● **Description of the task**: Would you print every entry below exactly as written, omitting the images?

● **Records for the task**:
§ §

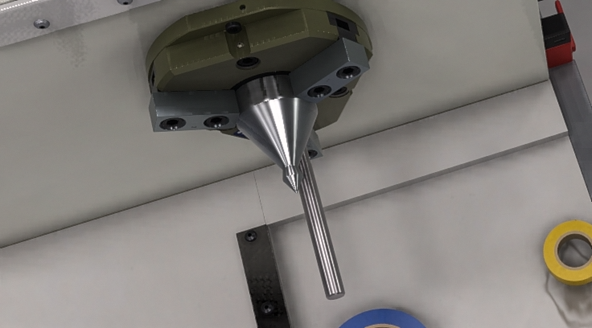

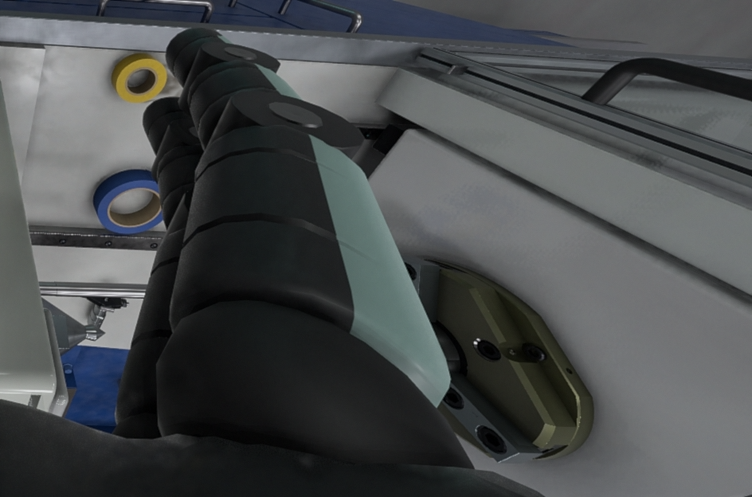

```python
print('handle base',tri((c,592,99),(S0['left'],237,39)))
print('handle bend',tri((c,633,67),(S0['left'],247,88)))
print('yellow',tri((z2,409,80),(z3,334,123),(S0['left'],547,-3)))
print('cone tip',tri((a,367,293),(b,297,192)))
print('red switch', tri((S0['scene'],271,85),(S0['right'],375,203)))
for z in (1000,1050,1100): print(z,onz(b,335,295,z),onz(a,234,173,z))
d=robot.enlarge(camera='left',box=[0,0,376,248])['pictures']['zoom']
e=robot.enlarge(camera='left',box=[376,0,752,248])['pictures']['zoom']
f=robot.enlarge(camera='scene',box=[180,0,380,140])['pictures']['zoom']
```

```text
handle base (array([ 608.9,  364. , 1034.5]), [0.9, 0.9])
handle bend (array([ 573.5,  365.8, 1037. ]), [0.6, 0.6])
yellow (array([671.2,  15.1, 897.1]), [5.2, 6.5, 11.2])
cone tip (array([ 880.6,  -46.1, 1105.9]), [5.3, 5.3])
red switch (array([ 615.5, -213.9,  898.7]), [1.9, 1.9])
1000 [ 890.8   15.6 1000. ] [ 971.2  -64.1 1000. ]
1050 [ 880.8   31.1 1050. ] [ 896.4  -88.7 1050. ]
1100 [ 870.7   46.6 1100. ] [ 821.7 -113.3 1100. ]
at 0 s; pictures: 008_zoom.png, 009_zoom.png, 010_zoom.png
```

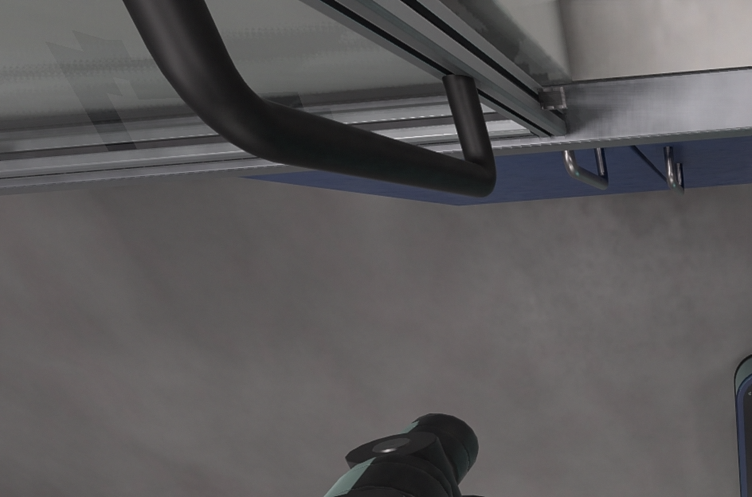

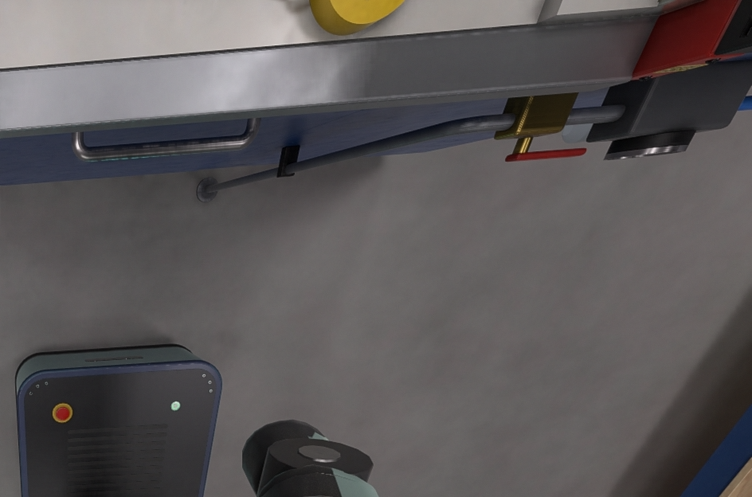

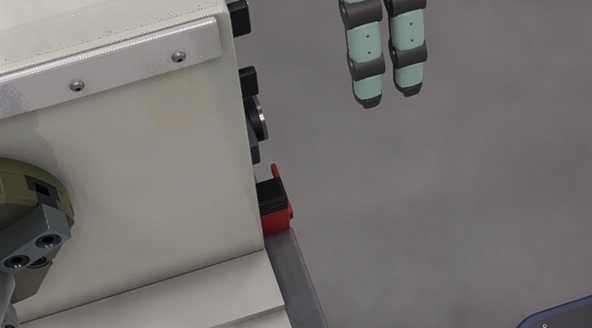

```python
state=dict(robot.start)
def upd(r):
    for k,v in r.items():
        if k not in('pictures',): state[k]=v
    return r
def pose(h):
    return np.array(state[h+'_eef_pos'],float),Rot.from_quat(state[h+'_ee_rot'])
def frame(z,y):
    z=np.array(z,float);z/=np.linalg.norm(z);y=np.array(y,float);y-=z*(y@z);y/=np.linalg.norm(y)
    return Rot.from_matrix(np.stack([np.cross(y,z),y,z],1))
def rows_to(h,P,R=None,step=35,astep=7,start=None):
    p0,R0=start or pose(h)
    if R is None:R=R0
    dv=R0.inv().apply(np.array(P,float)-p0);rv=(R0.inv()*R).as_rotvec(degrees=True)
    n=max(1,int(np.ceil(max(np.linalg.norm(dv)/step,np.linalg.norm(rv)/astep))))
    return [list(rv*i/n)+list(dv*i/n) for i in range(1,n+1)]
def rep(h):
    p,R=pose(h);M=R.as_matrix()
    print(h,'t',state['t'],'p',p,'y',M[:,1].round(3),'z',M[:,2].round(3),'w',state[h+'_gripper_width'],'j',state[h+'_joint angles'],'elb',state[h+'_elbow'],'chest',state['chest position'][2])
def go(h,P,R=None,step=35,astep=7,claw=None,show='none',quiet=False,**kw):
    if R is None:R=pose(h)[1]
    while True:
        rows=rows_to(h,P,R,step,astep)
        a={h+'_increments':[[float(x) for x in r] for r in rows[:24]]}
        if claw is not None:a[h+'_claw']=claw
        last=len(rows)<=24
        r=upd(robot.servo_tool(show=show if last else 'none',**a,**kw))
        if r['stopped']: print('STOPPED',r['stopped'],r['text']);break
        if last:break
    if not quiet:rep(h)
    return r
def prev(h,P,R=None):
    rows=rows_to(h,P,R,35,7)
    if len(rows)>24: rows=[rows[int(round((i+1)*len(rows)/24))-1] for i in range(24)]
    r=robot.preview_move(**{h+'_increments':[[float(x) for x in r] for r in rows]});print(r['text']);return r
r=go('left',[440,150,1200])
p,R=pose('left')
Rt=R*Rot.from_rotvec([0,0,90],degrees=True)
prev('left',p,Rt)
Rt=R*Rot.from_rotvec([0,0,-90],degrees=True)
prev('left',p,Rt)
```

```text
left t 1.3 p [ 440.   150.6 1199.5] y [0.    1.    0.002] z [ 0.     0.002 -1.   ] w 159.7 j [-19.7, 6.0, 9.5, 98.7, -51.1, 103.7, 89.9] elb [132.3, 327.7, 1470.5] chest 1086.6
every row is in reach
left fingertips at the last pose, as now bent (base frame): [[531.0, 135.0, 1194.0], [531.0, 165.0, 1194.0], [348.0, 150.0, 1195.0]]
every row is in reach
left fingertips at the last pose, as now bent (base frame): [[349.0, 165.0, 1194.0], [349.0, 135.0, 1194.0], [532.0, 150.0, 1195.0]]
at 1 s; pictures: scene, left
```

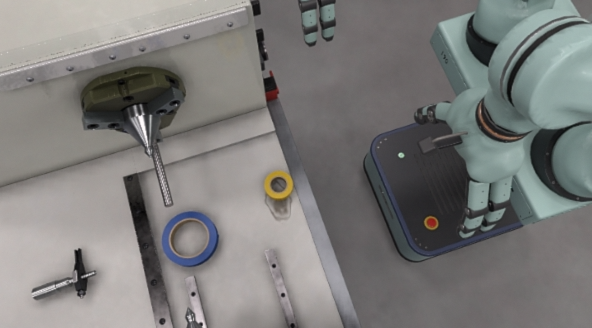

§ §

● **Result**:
```python
print('handle base',tri((c,592,99),(S0['left'],237,39)))
print('handle bend',tri((c,633,67),(S0['left'],247,88)))
print('yellow',tri((z2,409,80),(z3,334,123),(S0['left'],547,-3)))
print('cone tip',tri((a,367,293),(b,297,192)))
print('red switch', tri((S0['scene'],271,85),(S0['right'],375,203)))
for z in (1000,1050,1100): print(z,onz(b,335,295,z),onz(a,234,173,z))
d=robot.enlarge(camera='left',box=[0,0,376,248])['pictures']['zoom']
e=robot.enlarge(camera='left',box=[376,0,752,248])['pictures']['zoom']
f=robot.enlarge(camera='scene',box=[180,0,380,140])['pictures']['zoom']
```

```text
handle base (array([ 608.9,  364. , 1034.5]), [0.9, 0.9])
handle bend (array([ 573.5,  365.8, 1037. ]), [0.6, 0.6])
yellow (array([671.2,  15.1, 897.1]), [5.2, 6.5, 11.2])
cone tip (array([ 880.6,  -46.1, 1105.9]), [5.3, 5.3])
red switch (array([ 615.5, -213.9,  898.7]), [1.9, 1.9])
1000 [ 890.8   15.6 1000. ] [ 971.2  -64.1 1000. ]
1050 [ 880.8   31.1 1050. ] [ 896.4  -88.7 1050. ]
1100 [ 870.7   46.6 1100. ] [ 821.7 -113.3 1100. ]
at 0 s; pictures: 008_zoom.png, 009_zoom.png, 010_zoom.png
```




```python
state=dict(robot.start)
def upd(r):
    for k,v in r.items():
        if k not in('pictures',): state[k]=v
    return r
def pose(h):
    return np.array(state[h+'_eef_pos'],float),Rot.from_quat(state[h+'_ee_rot'])
def frame(z,y):
    z=np.array(z,float);z/=np.linalg.norm(z);y=np.array(y,float);y-=z*(y@z);y/=np.linalg.norm(y)
    return Rot.from_matrix(np.stack([np.cross(y,z),y,z],1))
def rows_to(h,P,R=None,step=35,astep=7,start=None):
    p0,R0=start or pose(h)
    if R is None:R=R0
    dv=R0.inv().apply(np.array(P,float)-p0);rv=(R0.inv()*R).as_rotvec(degrees=True)
    n=max(1,int(np.ceil(max(np.linalg.norm(dv)/step,np.linalg.norm(rv)/astep))))
    return [list(rv*i/n)+list(dv*i/n) for i in range(1,n+1)]
def rep(h):
    p,R=pose(h);M=R.as_matrix()
    print(h,'t',state['t'],'p',p,'y',M[:,1].round(3),'z',M[:,2].round(3),'w',state[h+'_gripper_width'],'j',state[h+'_joint angles'],'elb',state[h+'_elbow'],'chest',state['chest position'][2])
def go(h,P,R=None,step=35,astep=7,claw=None,show='none',quiet=False,**kw):
    if R is None:R=pose(h)[1]
    while True:
        rows=rows_to(h,P,R,step,astep)
        a={h+'_increments':[[float(x) for x in r] for r in rows[:24]]}
        if claw is not None:a[h+'_claw']=claw
        last=len(rows)<=24
        r=upd(robot.servo_tool(show=show if last else 'none',**a,**kw))
        if r['stopped']: print('STOPPED',r['stopped'],r['text']);break
        if last:break
    if not quiet:rep(h)
    return r
def prev(h,P,R=None):
    rows=rows_to(h,P,R,35,7)
    if len(rows)>24: rows=[rows[int(round((i+1)*len(rows)/24))-1] for i in range(24)]
    r=robot.preview_move(**{h+'_increments':[[float(x) for x in r] for r in rows]});print(r['text']);return r
r=go('left',[440,150,1200])
p,R=pose('left')
Rt=R*Rot.from_rotvec([0,0,90],degrees=True)
prev('left',p,Rt)
Rt=R*Rot.from_rotvec([0,0,-90],degrees=True)
prev('left',p,Rt)
```

```text
left t 1.3 p [ 440.   150.6 1199.5] y [0.    1.    0.002] z [ 0.     0.002 -1.   ] w 159.7 j [-19.7, 6.0, 9.5, 98.7, -51.1, 103.7, 89.9] elb [132.3, 327.7, 1470.5] chest 1086.6
every row is in reach
left fingertips at the last pose, as now bent (base frame): [[531.0, 135.0, 1194.0], [531.0, 165.0, 1194.0], [348.0, 150.0, 1195.0]]
every row is in reach
left fingertips at the last pose, as now bent (base frame): [[349.0, 165.0, 1194.0], [349.0, 135.0, 1194.0], [532.0, 150.0, 1195.0]]
at 1 s; pictures: scene, left
```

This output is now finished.